Israel-based Teva said Sunday that while the company "has long stated that the courtroom is not a place to address the crisis, Teva is pleased to put the Oklahoma case behind it" and will continue to defend itself against the hundreds of other cases. Teva didn't admit to wrongdoing as part of the settlement and said it "has not contributed to the abuse of opioids in Oklahoma in any way."

Oklahoma Attorney General Mike Hunter's office said Sunday that details of how the $85 million will be allocated will be announced in the coming weeks, but added that the money "will be used to abate the opioid crisis in Oklahoma."

Purdue's settlement funds are being used to establish a national opioid-addiction center in Oklahoma, as well as going toward local municipalities and covering plaintiffs' attorney fees.

Teva and its subsidiaries make generic opioid painkillers, including a generic version of OxyContin, along with two branded drugs used for breakthrough cancer pain. Teva has argued that it doesn't market its generic opioids, which likely weakened Oklahoma's case.

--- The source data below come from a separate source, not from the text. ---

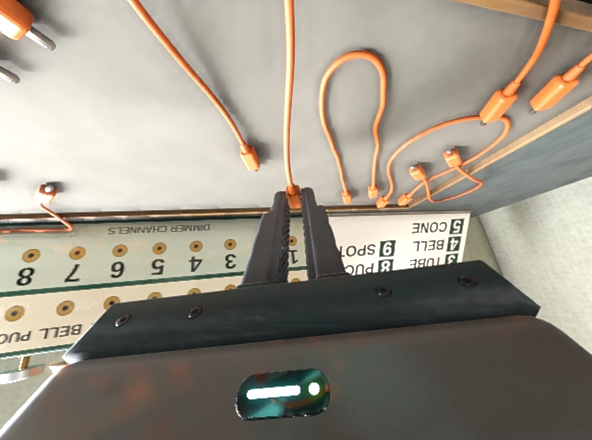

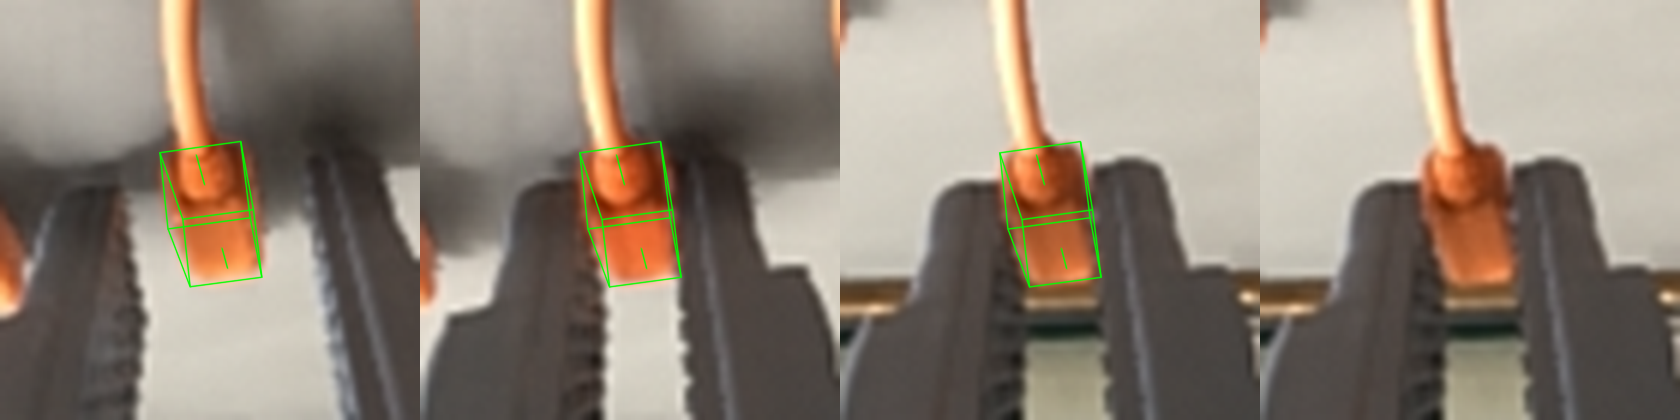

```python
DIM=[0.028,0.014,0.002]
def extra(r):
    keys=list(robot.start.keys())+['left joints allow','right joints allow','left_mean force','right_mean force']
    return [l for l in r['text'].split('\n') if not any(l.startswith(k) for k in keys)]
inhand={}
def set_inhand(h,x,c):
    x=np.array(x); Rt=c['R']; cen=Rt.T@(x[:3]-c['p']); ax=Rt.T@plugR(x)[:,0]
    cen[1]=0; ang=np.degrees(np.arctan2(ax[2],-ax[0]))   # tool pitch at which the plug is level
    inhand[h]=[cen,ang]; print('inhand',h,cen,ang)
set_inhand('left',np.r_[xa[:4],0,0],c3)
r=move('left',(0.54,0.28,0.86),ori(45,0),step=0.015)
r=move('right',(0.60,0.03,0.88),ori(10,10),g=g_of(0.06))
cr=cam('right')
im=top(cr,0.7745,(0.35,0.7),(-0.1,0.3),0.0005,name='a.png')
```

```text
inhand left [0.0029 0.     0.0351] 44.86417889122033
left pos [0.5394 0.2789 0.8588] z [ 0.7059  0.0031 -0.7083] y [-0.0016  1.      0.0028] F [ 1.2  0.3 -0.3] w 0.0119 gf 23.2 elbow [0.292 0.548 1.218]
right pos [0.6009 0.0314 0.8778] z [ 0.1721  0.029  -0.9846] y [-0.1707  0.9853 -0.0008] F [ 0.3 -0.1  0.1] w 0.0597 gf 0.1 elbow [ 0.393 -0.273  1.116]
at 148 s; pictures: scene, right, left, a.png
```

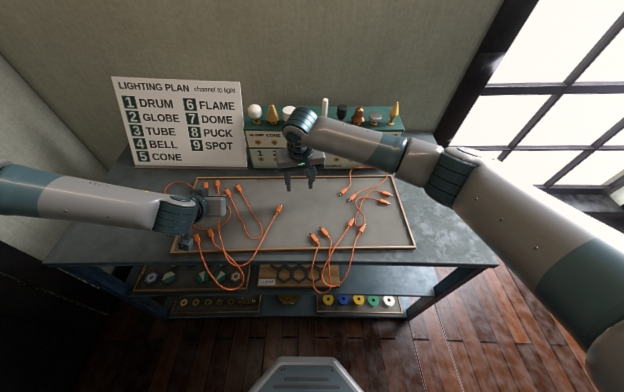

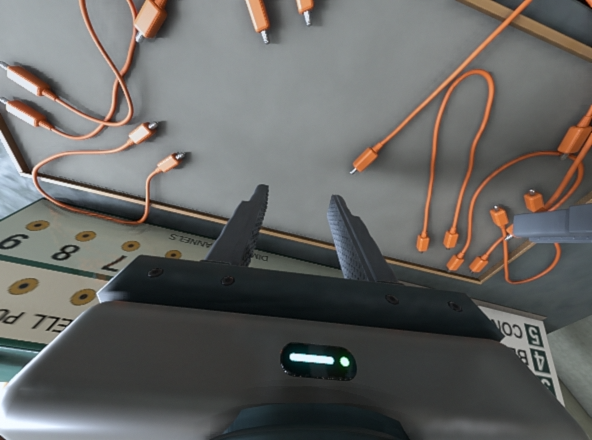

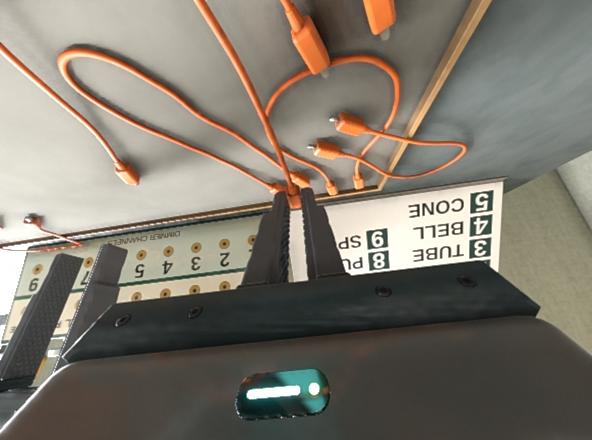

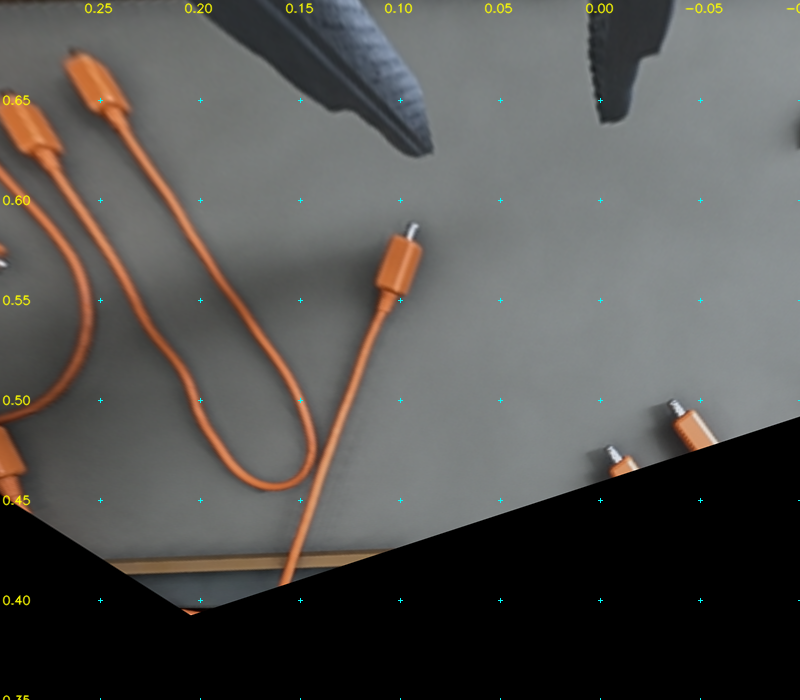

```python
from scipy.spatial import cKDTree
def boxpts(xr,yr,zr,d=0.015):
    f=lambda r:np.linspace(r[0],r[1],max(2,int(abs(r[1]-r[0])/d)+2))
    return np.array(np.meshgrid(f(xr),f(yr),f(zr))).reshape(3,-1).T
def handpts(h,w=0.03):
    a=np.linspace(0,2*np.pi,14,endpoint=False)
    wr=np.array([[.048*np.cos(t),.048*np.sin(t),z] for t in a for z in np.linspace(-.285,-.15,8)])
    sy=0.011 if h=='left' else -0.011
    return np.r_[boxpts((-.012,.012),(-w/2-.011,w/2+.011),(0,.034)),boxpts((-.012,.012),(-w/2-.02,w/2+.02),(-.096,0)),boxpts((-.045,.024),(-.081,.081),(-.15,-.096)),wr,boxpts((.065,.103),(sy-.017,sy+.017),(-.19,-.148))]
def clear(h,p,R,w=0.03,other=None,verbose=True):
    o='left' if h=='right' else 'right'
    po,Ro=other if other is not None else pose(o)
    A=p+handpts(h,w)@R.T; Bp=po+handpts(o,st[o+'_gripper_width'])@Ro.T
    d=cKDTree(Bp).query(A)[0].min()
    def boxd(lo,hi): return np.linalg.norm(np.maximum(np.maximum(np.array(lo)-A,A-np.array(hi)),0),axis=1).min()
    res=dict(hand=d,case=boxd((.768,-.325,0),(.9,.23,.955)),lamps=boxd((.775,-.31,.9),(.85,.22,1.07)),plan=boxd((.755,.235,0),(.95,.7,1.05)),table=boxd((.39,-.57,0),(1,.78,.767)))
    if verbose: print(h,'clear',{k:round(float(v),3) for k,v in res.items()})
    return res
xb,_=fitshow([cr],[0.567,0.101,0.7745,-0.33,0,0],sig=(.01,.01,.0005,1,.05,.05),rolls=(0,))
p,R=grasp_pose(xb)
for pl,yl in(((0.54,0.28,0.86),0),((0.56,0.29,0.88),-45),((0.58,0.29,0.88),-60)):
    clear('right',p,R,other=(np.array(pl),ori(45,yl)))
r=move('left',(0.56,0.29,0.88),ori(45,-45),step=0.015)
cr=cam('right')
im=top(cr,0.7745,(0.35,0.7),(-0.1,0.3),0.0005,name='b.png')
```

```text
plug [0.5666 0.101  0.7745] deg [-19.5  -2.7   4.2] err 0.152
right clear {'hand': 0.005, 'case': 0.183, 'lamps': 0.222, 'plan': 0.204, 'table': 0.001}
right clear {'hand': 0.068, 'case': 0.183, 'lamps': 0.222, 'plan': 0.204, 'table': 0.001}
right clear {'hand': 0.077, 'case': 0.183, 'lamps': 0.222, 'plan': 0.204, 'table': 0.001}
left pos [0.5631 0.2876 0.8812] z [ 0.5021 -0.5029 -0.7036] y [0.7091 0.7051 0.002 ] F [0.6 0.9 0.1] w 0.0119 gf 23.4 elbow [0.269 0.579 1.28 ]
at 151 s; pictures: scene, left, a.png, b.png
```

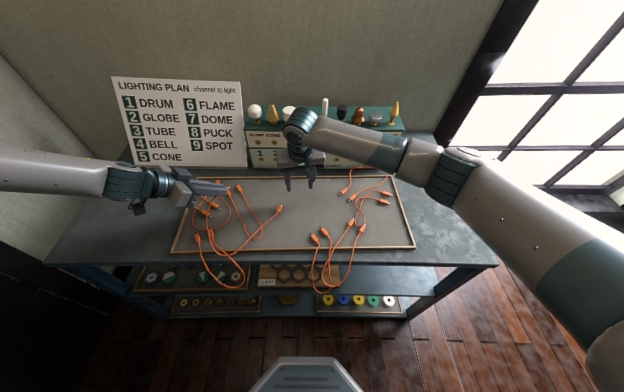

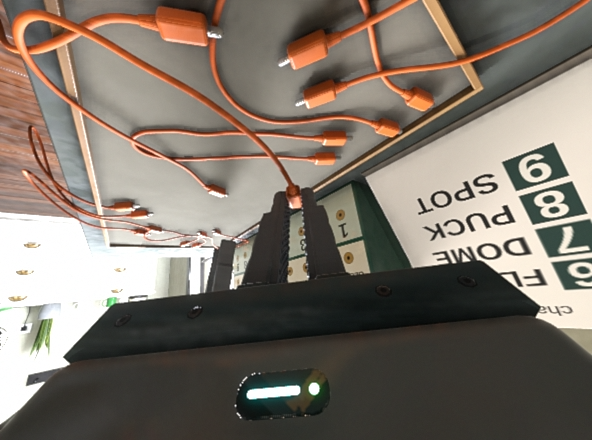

The state says aggressive marketing by the companies that played down the risk of addiction while touting the drugs for widespread pain management helped create a culture of dependence that led to a "public nuisance" under state law.

Mr. Hunter said Sunday the settlement "is a testament to the state's legal team's countless hours and resources preparing for this trial and their dedication and resolve to hold the defendants in this case accountable for the ongoing opioid overdose and addiction epidemic that continues to claim thousands of lives each year."

From 2011 to 2015, more than 2,100 Oklahomans died of an unintentional prescription opioid overdose, the state has said in court filings. In 2015, more than 326 million opioid pills were dispensed to Oklahoma residents, enough for every adult to have 110 pills.

Oklahoma has set the cost to abate the opioid epidemic in the state at between $12.7 and $17.5 billion.

 

(END) Dow Jones Newswires

May 26, 2019 12:24 ET (16:24 GMT)

Copyright (c) 2019 Dow Jones & Company, Inc.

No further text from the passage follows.